Christmas for many Detroit baby boomers wasn't complete without a trip to downtown Detroit's  J.L. Hudson's building  for a visit with Santa Claus. Everyone knew that the real St. Nick held court on the twelfth floor of that grand old building. Assisting Santa was a cute, pigtailed young girl named Christmas Carol. The character was created and portrayed by Maureen Bailey, a 15-year-old student at Little Flower High School in Royal Oak, Michigan.

  A show-biz veteran by the time she played Christmas Carol, Maureen began her professional career at the tender age of three and a half singing on WXYZ’s Radio Schoolhouse, a quiz program hosted by Dick Osgood. By the age of seven she was acting on The Lone Ranger radio program. As a teen Maureen was a regular on WJR’s Make Way For Youth, heard nationally on the CBS radio network.

Maureen Bailey (front row, second from the left), WXYZ's Radio Schoolhouse.

 While attending Little Flower, the talented teen was told that   she could pursue her performing career as long as she maintained a B+ average, which she did. In 1953 Maureen created the legendary Detroit character of Christmas Carol. With a small costume sketch and synopsis in hand, Maureen went downtown to J.L. Hudsons. Advertising department head Duke Fisher was very impressed with Maureen’s talent and youthful enthusiasm and hired her on the spot.

 The character of Christmas Carol was designed to be Santa’s helper. Her duties began on Thanksgiving day, when both she and Santa would accept the key to the city from Detroit mayor Albert Cobo at the end of the Hudson’s Thanksgiving Day Parade. A special area on the 12th floor of Hudson’s was created just for Christmas Carol to receive the children before their visit with Santa. Christmas Carol also got a chance to showcase her lovely singing voice by performing holiday songs  for the youngsters.

  Maureen insisted that groups of children with Cerebral Palsy and Muscular Dystrophy be given the opportunity to visit with Christmas Carol and Santa Claus. She also visited the children’s ward of area hospitals, singing songs and spreading holiday cheer.

  Christmas Carol became so popular that the world-famous Madame Alexander doll company created a special doll in her likeness, complete with pigtails, red dress, starched apron and patent leather shoes. 

  Maureen kept very busy the other eleven months of the year. She sang on Lunch With Soupy Sales, appeared in industrial films, did many television commercials and was a weather girl on WWJ and WJBK TV. 

  Maureen played Christmas Carol from 1953 to 1955. In 1956, she left Detroit for New York City, where she appeared on Broadway opposite such stars as Dick Van Dyke, Joel Gray, Woody Allen, Shelley Berman, Theodore Bikel and Nancy Walker. Her New York TV credits include The Tonight Show, Make Mine Music with Dick Haymes and New York Scrapbook, a David Susskind produced weekly musical revue where she costarred with Kaye Ballard and Orson Bean.

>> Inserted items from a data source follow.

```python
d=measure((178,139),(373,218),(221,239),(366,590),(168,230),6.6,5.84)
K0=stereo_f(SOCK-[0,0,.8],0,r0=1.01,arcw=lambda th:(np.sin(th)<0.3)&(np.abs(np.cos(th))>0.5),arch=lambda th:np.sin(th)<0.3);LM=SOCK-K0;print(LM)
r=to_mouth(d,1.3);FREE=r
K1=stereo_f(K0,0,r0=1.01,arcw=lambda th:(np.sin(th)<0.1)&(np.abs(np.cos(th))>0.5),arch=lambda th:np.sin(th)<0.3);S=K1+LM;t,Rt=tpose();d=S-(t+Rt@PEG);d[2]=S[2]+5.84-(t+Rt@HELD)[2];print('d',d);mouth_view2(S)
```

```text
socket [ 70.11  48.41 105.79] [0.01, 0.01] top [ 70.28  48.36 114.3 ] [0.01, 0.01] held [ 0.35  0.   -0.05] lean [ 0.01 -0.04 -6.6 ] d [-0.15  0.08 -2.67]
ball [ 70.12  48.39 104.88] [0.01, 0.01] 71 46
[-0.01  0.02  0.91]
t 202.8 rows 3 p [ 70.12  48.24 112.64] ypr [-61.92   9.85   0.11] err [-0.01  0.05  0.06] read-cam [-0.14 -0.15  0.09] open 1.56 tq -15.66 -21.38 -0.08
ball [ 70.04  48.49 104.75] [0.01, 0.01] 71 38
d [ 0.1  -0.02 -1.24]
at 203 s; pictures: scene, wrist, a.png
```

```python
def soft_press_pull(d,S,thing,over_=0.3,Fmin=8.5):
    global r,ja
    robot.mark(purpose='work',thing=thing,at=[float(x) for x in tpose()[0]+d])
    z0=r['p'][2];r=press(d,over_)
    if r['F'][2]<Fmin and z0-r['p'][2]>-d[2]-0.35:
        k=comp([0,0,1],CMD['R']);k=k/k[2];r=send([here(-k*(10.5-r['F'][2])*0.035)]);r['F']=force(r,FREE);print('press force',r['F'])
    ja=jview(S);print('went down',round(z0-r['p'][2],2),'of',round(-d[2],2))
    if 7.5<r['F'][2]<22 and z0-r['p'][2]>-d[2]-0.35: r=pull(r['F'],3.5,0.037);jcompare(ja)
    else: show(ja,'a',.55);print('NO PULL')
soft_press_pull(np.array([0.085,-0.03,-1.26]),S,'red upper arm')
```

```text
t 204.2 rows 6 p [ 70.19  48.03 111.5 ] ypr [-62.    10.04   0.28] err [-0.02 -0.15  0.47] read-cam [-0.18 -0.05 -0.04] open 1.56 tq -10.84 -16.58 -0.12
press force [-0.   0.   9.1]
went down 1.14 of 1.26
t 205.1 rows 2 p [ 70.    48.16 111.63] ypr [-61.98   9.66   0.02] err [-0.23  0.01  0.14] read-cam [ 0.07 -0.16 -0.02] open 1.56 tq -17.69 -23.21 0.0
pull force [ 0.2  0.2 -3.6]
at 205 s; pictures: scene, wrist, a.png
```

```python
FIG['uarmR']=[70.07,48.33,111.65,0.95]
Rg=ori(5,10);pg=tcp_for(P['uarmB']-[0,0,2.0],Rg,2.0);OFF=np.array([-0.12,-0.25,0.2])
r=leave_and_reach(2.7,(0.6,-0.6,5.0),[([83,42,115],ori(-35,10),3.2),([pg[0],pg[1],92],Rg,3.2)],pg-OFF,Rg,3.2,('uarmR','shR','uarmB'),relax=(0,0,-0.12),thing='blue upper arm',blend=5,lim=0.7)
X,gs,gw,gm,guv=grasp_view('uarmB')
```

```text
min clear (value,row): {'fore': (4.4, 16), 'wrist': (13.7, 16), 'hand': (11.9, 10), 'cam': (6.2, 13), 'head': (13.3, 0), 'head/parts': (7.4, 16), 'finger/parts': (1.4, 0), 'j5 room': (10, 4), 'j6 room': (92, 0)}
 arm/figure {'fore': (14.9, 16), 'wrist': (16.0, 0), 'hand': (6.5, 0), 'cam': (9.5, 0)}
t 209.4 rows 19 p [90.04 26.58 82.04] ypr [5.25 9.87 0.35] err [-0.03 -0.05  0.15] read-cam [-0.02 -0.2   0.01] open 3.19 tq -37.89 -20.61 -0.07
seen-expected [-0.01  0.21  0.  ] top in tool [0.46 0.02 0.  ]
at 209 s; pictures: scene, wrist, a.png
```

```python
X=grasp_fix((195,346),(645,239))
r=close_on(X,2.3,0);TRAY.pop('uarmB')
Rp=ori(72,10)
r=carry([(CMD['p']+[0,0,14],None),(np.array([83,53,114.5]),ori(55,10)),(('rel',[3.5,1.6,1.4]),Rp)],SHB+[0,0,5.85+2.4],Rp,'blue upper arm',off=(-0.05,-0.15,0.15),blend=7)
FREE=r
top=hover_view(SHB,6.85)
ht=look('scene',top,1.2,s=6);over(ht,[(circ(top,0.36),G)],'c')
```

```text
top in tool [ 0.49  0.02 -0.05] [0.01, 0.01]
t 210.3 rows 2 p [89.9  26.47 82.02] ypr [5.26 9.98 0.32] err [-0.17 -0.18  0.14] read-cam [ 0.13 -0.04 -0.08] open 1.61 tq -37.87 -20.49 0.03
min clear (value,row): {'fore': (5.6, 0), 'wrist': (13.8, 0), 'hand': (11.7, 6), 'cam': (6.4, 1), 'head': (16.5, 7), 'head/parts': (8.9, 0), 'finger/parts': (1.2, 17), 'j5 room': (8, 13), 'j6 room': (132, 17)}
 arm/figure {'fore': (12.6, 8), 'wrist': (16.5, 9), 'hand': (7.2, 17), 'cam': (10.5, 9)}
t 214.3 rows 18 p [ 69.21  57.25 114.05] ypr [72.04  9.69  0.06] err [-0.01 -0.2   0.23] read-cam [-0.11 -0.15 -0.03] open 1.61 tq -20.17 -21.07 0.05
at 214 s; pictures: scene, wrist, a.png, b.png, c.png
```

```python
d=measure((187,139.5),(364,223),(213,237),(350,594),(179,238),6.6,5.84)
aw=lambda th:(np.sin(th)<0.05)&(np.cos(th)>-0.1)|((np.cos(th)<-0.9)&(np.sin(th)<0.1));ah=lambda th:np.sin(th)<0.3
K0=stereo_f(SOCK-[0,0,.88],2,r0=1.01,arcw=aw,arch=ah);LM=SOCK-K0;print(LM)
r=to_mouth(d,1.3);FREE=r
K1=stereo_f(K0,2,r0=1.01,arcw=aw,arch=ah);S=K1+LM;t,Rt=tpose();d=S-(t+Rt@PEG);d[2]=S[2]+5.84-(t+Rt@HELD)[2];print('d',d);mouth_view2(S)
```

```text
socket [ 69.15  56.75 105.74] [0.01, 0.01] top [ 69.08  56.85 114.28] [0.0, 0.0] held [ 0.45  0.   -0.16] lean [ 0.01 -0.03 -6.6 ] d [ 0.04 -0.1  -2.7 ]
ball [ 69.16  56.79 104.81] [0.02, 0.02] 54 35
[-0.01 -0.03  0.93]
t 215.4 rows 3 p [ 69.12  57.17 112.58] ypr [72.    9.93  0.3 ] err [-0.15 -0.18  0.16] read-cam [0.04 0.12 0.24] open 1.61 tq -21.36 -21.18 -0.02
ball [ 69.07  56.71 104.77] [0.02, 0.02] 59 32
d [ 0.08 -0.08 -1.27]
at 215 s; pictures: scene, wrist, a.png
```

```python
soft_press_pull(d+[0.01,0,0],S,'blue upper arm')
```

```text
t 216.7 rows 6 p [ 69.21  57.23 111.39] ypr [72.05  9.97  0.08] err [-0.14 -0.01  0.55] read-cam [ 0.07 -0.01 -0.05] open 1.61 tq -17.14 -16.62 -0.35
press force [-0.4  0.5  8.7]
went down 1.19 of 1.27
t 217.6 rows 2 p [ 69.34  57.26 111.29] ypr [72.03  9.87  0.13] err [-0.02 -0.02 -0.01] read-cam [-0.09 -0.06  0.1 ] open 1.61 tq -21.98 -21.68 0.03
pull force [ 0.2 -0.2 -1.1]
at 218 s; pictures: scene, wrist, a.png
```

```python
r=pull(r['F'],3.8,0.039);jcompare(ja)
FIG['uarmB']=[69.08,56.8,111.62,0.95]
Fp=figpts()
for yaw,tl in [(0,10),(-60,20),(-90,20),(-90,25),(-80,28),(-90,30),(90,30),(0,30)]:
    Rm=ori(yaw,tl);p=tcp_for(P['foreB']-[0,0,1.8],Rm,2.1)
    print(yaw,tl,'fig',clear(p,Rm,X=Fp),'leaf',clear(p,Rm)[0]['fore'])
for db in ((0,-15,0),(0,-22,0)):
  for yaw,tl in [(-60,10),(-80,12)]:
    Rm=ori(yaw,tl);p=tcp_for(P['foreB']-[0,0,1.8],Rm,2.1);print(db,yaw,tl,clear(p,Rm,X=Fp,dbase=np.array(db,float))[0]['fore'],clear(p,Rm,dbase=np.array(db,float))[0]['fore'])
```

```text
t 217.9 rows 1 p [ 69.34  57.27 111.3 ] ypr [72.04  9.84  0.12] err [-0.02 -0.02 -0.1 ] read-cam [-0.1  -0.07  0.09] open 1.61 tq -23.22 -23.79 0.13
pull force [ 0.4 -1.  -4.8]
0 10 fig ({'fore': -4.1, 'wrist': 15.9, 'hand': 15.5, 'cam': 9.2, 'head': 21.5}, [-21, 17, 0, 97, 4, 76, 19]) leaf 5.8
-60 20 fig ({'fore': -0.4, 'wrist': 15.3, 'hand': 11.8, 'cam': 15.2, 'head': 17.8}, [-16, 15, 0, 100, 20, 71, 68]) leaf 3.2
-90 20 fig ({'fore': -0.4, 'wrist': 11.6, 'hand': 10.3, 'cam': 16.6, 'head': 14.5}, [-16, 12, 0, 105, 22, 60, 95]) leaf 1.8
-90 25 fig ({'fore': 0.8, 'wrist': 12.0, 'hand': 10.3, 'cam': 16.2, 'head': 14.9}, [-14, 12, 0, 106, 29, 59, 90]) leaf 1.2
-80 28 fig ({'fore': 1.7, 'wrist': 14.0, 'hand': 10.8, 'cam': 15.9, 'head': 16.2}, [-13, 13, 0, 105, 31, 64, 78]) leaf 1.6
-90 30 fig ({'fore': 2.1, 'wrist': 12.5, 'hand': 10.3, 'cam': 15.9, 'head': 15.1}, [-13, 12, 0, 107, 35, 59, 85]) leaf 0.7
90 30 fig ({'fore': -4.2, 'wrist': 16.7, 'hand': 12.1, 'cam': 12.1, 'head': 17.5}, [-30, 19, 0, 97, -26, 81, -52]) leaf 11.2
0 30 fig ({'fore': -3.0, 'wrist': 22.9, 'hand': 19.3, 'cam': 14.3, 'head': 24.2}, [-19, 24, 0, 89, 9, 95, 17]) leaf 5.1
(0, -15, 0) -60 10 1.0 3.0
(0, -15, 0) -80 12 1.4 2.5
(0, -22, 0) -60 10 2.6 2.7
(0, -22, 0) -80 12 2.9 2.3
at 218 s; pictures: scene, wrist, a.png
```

  Perhaps Maureen’s most fondly remembered performance is the role of Wendy in the classic 1960 NBC color production of Peter Pan, with Mary Martin. Soon after that, she took over the role Liesyl Von Trapp in the Broadway production of The Sound of Music, also with Mary Martin. . Maureen then toured nationally with Camelot, eventually taking up residence in Los Angeles.

 She continued her performing career, co-starring in West Coast and LA Music Center productions with John Raitt, Louis Nye, Phil Silvers, Ruth Warrick, Art Lund and Pat O’Brien. Maureen also was a regular in the 1966 NBC sitcom Occasional Wife, playing opposite Michael Callan.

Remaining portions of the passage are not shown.